在十分十分无聊可憎的生活中,总有人不厌其烦地嘲笑别人,说些令人烦躁的废话,激起四处隐秘的杀心。
每当我遇到这种境况,都得往回忆里寻找,找一个应付的过去的故事,这样的故事多半是怪事,混杂着梦境。
那件事发生在二零一八年,似乎是一个冬天。
黄昏时,我沿着人行道往西边的乌云走去,寒风吹得我耳朵刺痛,我开始后悔没戴一顶帽子出来。但我没那心情再回到家里,假如我出去散步,那一定是带着厚重的抑郁,请乌云和枯树帮我分担。寒冷和心情相比根本无足轻重。
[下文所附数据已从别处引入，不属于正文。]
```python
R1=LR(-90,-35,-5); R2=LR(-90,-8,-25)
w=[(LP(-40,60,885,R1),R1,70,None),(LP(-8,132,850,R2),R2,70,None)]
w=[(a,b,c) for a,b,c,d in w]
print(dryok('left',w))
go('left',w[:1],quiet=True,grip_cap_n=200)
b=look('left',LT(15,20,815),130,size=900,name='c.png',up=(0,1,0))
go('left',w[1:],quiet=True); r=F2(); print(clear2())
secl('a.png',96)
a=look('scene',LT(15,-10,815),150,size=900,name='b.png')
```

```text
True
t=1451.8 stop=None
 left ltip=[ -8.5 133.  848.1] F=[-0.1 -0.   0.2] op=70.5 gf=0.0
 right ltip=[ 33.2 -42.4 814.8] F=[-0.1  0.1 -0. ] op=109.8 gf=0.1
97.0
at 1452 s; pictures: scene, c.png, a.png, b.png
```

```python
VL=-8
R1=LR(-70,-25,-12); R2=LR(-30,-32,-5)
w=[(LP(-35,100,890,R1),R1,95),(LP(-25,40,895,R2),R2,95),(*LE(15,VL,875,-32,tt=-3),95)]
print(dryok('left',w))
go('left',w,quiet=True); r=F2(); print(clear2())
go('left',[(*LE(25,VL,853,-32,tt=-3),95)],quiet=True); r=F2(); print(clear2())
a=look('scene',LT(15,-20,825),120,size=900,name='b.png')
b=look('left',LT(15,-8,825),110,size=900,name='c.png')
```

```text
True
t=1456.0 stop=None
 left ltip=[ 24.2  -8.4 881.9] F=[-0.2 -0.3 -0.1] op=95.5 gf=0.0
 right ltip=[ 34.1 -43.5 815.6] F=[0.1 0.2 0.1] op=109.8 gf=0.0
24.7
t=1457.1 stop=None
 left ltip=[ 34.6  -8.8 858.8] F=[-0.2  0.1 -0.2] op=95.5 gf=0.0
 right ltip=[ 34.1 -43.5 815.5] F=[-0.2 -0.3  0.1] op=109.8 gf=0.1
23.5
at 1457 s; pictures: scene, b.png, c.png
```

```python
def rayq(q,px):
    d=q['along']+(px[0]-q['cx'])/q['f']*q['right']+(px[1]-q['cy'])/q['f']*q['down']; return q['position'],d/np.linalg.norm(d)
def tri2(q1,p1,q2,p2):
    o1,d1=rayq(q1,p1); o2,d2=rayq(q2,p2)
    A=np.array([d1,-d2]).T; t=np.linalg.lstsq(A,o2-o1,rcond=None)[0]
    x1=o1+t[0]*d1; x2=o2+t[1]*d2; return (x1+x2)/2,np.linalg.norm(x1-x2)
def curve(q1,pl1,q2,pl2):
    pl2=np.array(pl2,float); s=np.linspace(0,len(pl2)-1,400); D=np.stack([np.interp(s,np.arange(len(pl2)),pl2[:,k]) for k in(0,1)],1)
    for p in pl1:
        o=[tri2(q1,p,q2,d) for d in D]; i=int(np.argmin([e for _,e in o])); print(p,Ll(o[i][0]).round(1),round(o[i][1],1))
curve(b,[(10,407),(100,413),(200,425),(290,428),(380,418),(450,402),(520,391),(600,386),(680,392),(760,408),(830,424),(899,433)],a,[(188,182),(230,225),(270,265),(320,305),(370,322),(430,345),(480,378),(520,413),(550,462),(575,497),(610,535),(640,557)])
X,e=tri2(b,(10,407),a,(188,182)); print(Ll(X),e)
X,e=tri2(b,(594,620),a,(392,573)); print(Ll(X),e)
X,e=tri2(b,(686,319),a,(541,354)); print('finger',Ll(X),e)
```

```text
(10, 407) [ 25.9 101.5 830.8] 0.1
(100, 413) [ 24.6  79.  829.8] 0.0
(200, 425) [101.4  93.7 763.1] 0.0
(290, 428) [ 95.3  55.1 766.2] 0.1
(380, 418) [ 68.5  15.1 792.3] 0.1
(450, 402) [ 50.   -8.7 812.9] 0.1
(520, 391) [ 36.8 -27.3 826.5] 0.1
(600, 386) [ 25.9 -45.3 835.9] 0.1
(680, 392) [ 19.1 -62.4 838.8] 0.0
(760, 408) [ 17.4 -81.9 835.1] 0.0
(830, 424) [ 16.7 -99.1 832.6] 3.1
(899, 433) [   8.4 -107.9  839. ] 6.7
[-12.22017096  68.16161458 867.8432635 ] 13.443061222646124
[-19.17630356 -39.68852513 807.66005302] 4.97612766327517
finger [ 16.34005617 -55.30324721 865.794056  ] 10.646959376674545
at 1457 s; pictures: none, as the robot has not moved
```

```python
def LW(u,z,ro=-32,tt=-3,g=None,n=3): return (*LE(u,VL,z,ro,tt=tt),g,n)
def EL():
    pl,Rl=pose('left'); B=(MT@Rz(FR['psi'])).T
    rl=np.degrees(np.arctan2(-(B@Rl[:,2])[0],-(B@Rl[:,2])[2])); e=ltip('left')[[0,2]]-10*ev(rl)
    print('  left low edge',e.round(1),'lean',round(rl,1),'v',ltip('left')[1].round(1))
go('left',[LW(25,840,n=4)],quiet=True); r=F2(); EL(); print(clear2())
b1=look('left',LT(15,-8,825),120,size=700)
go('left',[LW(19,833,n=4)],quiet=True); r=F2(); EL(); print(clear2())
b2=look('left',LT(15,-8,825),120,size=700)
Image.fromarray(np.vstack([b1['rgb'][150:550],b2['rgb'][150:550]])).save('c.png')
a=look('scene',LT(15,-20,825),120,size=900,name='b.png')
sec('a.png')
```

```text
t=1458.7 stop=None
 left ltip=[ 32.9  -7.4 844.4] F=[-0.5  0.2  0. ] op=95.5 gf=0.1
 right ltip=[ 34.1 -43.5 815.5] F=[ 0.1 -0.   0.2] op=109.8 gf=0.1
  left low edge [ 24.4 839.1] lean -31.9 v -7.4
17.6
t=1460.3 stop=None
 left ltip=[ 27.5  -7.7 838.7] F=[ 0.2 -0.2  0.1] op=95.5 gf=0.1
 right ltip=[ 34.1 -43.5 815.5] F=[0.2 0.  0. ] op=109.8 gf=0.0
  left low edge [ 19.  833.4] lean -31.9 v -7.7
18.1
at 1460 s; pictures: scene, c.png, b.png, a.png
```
令我抑郁的事几乎已经记不起来了,现在存留在我身上的,只有清清楚楚的难过本身,若想追溯原因,还得费力去回忆。可我隐约明白,即便回忆到了原因,也是只能加重悲伤,我记得它和死亡有关。
我走到散步常去的桥上,打算在那儿看一会儿河流,其实本身没什么好看的,但我冥冥中认为,水流会像时间流逝一般带走悲伤的记忆,时间的灰尘会将过去的某一天覆盖。
我站在石栏杆边,天色逐渐昏暗。我什么都没想,但我如同一个旁观者,看着潜意识的流动 :期末考试的成绩、过年前同学的聚会,故事里双重人格的犯人……
过了不久, 我发现在桥的另一边也站了一个人,是个大约十五岁的姑娘,衣服是白色,扎着低马尾。她在暮色中的身影轻盈纤细,我好奇地观察她,并告诉自己,作为写作者,一定得对形形色色的人深入探究,故事就藏在人的心里。